DBS GROUP HOLDINGS LTD
D05.SI
DBS GROUP HOLDINGS LTD - Stellar Performance Across All Key Parameters
- 4Q17 PATMI of S$1.2bn was in line with our estimates.
- Loan volume, NIMs, loans quality and Non-II results were stellar.
- Strong momentum in Consumer and SME banking segment in Hong Kong and Singapore.
- Strong momentum in Wealth Management and Investment Banking fee income.
- Maintain BUY rating with unchanged target price of S$29.30.
The Positives
➕ Stronger NII is driven by strong broad-based loans growth and higher yields.
- Loans growth was c.7% higher y-o-y as housing loans continued the strong q-o-q growth momentum. DBS share of Singapore mortgage loans edged higher to 30.8% from 28.7% in June 2017.
- Rates and volume growth for trade assets was robust helped by the strengthening of RMB.
➕ Consumer and SME banking in Singapore and Hong Kong gained momentum.
- 4Q17 Wealth Management income was S$534mn (+26.5% y-o-y) but was 2.2% lower q-o-q due to a seasonally weak 4Q.

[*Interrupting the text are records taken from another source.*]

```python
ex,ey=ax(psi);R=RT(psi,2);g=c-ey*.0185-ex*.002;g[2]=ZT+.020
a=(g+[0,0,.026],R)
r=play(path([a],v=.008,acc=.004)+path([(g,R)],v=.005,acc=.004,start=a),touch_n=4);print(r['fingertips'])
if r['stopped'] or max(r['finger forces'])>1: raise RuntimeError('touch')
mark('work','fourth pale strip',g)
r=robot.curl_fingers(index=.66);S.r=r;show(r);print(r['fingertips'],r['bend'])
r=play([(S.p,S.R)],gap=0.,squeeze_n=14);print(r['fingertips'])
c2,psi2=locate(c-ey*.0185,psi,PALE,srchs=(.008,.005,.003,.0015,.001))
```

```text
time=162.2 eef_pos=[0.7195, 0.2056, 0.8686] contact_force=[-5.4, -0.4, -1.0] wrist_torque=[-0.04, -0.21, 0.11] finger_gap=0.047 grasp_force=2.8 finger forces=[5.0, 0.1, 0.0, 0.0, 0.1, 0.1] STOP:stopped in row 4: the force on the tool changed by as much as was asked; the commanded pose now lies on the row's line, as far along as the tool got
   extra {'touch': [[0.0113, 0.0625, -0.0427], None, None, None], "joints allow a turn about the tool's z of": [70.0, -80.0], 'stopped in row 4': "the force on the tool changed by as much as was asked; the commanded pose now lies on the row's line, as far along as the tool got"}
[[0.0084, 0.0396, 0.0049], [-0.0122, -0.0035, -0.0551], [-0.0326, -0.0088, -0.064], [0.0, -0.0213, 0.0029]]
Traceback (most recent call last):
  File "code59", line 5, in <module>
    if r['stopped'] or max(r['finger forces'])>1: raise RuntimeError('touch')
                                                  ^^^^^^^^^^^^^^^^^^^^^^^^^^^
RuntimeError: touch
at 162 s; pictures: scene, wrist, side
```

- 4Q17 Retail income growth was flat y-o-y but grew 5.7% q-o-q following a generally weak performance from 1Q17 through to 3Q17. SME banking was a bright spot, growing 16.2% YoY and 2.8% q-o-q on the strong business expectations and PMI reading in Singapore and continued strength in Chinese consumer sentiment.
➕ Provision expense has normalised after the major clean-up in 3Q17.
- The normalisation of the provision expense in 4Q17 was a pleasant surprise as we had expected a carryover of higher provision expense from the 3Q17 clean-up.
- We believe the normalisation is an indication that the clean-up in 3Q17 was sufficient to clear the path a stronger asset quality performance in 2018.
➕ Annual dividend per share will double in 2018 from the pay-out in 2016!
- The final one-tier tax exempt dividend was increased to S$0.60 per share from S$0.30 per share in 2016. In addition, a special dividend of S$0.50 per share was also announced.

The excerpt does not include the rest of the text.